For a moment the sounds ceased, and the light itself was turned to shadow.

But a twinkling later, there brake into view, round the corner of a rock, the leader of the caravan-a mighty, straight-nosed, sunnyheaded Greek seated on a white, upstepping horse.

In his hand he held high a torch, which lighted the road.

And now he started again to lead the singing. His voice was

clearer and richer than the liltings of many birds, as he sang with a royal happiness

"Thy living light, Apollo, shines:
I love thy light, thy life.'

And Samson-Solomon was quickly and mysteriously drawn toward the radiant man that was singing and bearing the high torch. So, as the Greek drew anigh, he ran straight out of the tomb, meaning to place one hand on the horse's neck, and so to walk by the side of the light-bearer. But behold! as he ran, he slipped (in his great eagerness) and nearly fell beneath the horse. Yet, leaning on his shepherd's crook, he arose again, and, passing quickly round the horse's head, did lay at last his hand upon the steed's neck, saying unto the torch-bearer: "Wilt thou not give me succor, O my friend!"

"By the bright rays of Helios, a Jew!" exclaimed the Greek. "Yea, I will succor thee, Friend; but how wilt thou be succored?" "Merely by thy permission to go beside thee." Then he whispered, "For my heart is low and weak."

"Who art thou?"

"Samson of Cyrene. I am called also Solomon."
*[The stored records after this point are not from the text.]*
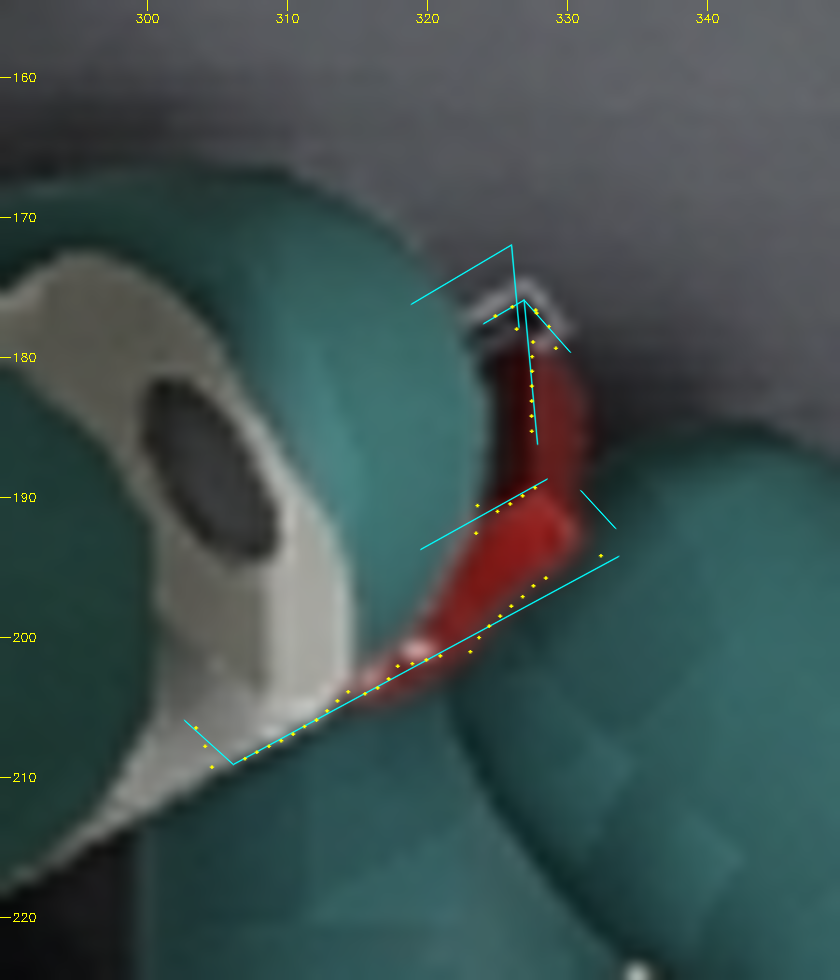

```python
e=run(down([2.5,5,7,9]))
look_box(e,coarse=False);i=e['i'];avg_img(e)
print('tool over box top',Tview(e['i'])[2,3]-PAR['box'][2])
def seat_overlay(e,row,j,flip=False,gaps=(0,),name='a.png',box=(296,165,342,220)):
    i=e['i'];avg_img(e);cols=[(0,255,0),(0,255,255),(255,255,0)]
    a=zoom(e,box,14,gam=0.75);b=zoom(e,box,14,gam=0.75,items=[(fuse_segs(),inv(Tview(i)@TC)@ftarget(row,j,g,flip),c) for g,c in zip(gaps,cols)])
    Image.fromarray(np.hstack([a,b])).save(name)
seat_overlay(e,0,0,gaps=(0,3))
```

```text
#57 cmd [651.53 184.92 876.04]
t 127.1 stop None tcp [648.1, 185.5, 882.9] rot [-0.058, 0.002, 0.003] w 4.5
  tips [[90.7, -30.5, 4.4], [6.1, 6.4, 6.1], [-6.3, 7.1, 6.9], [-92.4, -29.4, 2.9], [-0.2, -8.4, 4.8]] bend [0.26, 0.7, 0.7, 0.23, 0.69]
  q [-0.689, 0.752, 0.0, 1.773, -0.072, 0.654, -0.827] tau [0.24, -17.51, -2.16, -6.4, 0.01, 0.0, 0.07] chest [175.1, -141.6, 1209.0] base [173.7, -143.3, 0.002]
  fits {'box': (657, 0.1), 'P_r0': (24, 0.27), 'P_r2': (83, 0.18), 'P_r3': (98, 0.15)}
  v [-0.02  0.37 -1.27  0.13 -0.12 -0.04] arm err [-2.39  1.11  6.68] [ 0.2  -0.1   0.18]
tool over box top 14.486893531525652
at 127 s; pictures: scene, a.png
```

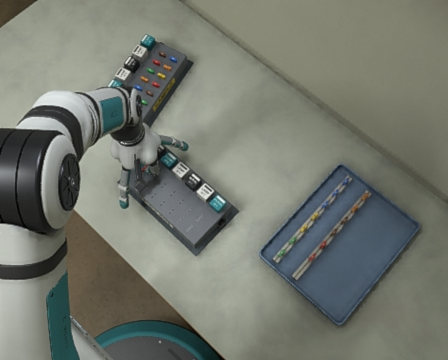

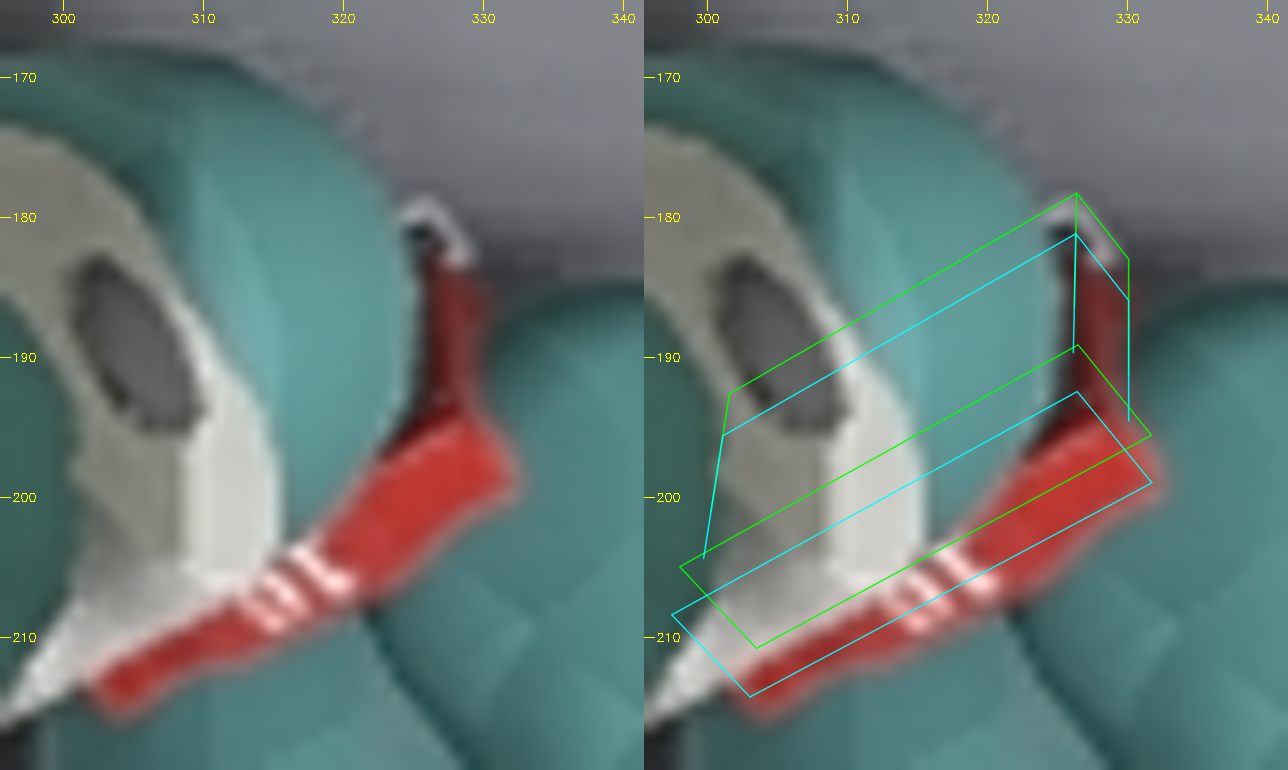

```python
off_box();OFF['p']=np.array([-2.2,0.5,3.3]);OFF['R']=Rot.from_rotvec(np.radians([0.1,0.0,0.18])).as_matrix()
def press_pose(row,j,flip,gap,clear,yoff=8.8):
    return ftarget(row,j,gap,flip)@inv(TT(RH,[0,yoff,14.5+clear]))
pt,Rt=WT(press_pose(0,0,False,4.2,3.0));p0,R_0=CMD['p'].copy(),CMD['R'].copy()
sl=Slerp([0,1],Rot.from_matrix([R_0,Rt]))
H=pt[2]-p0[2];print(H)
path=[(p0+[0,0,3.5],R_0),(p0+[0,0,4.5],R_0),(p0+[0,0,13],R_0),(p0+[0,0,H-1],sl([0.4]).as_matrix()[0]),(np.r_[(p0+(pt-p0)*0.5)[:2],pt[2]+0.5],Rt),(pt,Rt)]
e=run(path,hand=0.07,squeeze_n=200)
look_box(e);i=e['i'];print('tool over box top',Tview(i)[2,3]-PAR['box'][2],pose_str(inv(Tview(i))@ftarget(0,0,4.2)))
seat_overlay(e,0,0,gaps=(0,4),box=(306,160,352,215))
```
"Thou speakest the one world-language-Greek, yet after the fashion of the Cyrenaicans. Thou art a shepherd?"

"It is true." Samson cast his crook away with a sigh. "Thine age?"

"Fourteen."

"Out of whose tomb camest thou?"

"My father's."

Now, for a time, the two kept looking, each upon the other, as they went the way of the desert. And the Greek beheld a giant even more beautiful than he had at first thought. He was clad in the usual apparel of a shepherd-a sheepskin cloak and leathern pileus, yet he strode with a grave and royal dignity. So tall he was that he reached not up but down to the withers of the Thracian steed. Somewhat flat of chest he seemed, but the sleeve of his cloak, drawn back nearly to the shoulder, let the Greek behold an arm likely to win the prize either at wrestling or at the throwing of a discusor a bull. And the long, supple hand, with its tapering, ever closing and unclosing fingers seemed ready (so thought the Greek) for a mallet and chisel. But what did mostly please the soldier in the man of Athens was the dark, quick, melancholy, thoughtful countenance the night-like eyes with stars of glorious passion a-gleam in

them. "I am not fain," thought the soldier, "to be an object of this man's fury."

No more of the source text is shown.